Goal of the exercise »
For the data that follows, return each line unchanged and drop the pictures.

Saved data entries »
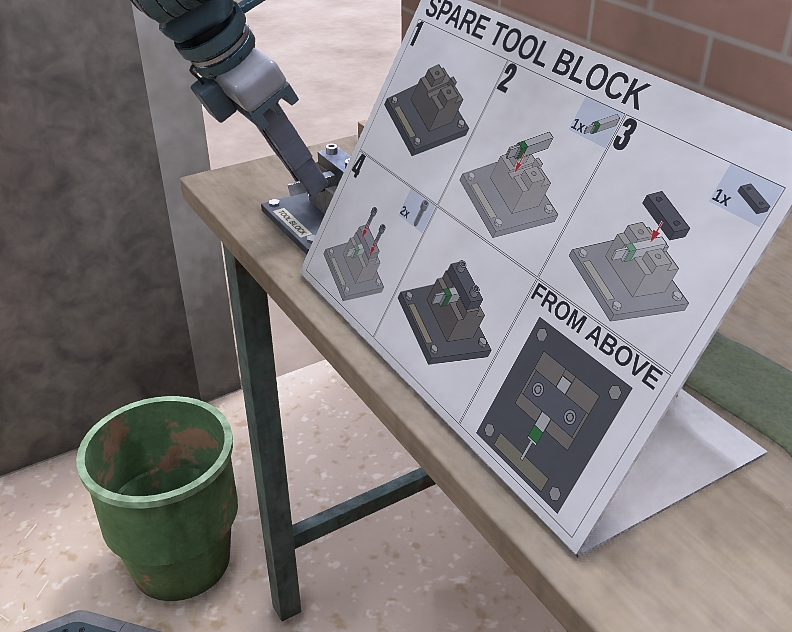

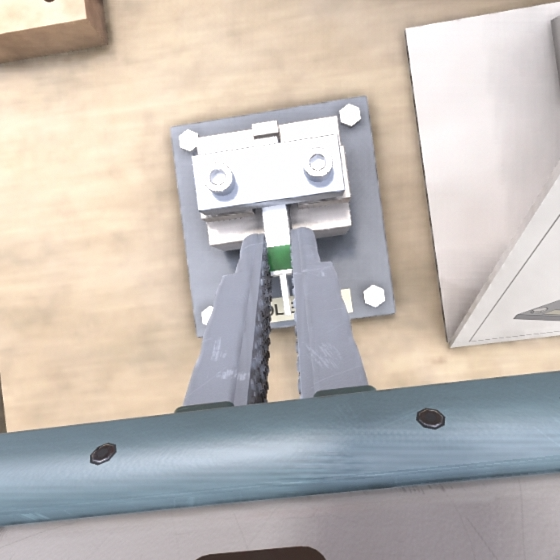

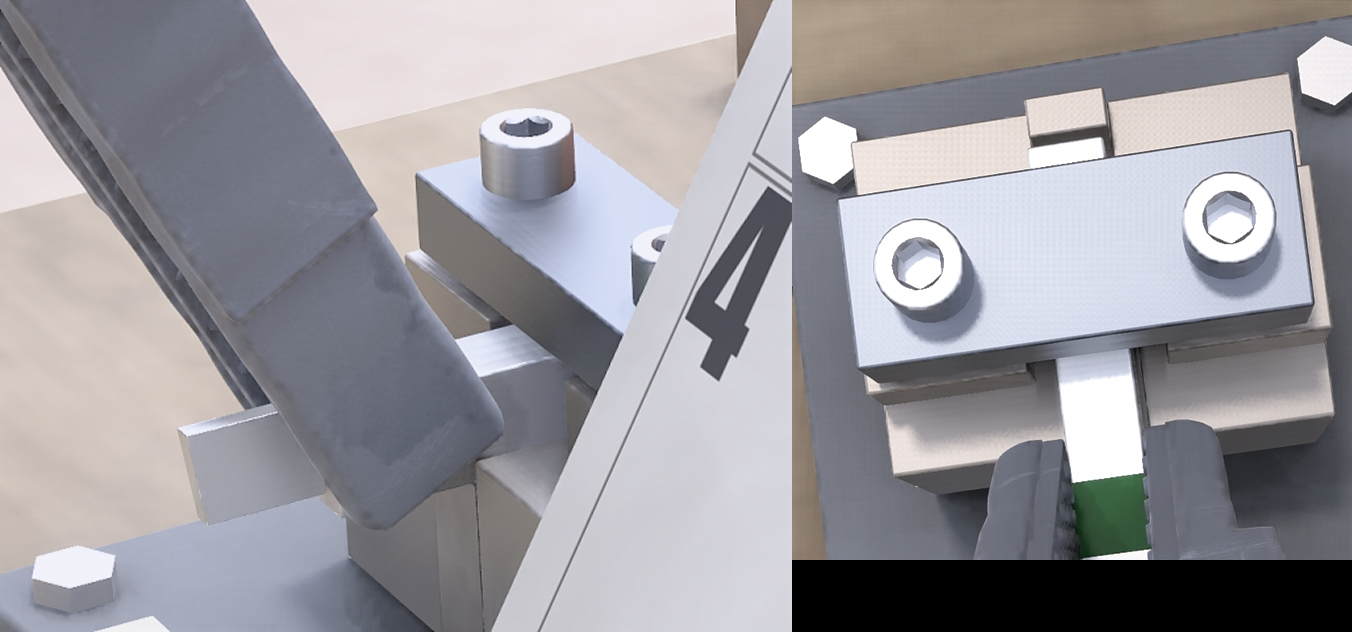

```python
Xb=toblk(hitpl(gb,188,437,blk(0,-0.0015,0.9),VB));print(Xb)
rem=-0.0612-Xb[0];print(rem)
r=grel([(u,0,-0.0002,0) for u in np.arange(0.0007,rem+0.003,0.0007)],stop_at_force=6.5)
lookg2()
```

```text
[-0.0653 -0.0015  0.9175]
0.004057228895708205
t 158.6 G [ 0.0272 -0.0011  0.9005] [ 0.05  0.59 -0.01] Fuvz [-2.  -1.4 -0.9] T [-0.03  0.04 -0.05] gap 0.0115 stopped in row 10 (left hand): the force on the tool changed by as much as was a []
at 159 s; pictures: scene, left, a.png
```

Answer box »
```python
Xb=toblk(hitpl(gb,188,437,blk(0,-0.0015,0.9),VB));print(Xb)
rem=-0.0612-Xb[0];print(rem)
r=grel([(u,0,-0.0002,0) for u in np.arange(0.0007,rem+0.003,0.0007)],stop_at_force=6.5)
lookg2()
```

```text
[-0.0653 -0.0015  0.9175]
0.004057228895708205
t 158.6 G [ 0.0272 -0.0011  0.9005] [ 0.05  0.59 -0.01] Fuvz [-2.  -1.4 -0.9] T [-0.03  0.04 -0.05] gap 0.0115 stopped in row 10 (left hand): the force on the tool changed by as much as was a []
at 159 s; pictures: scene, left, a.png
```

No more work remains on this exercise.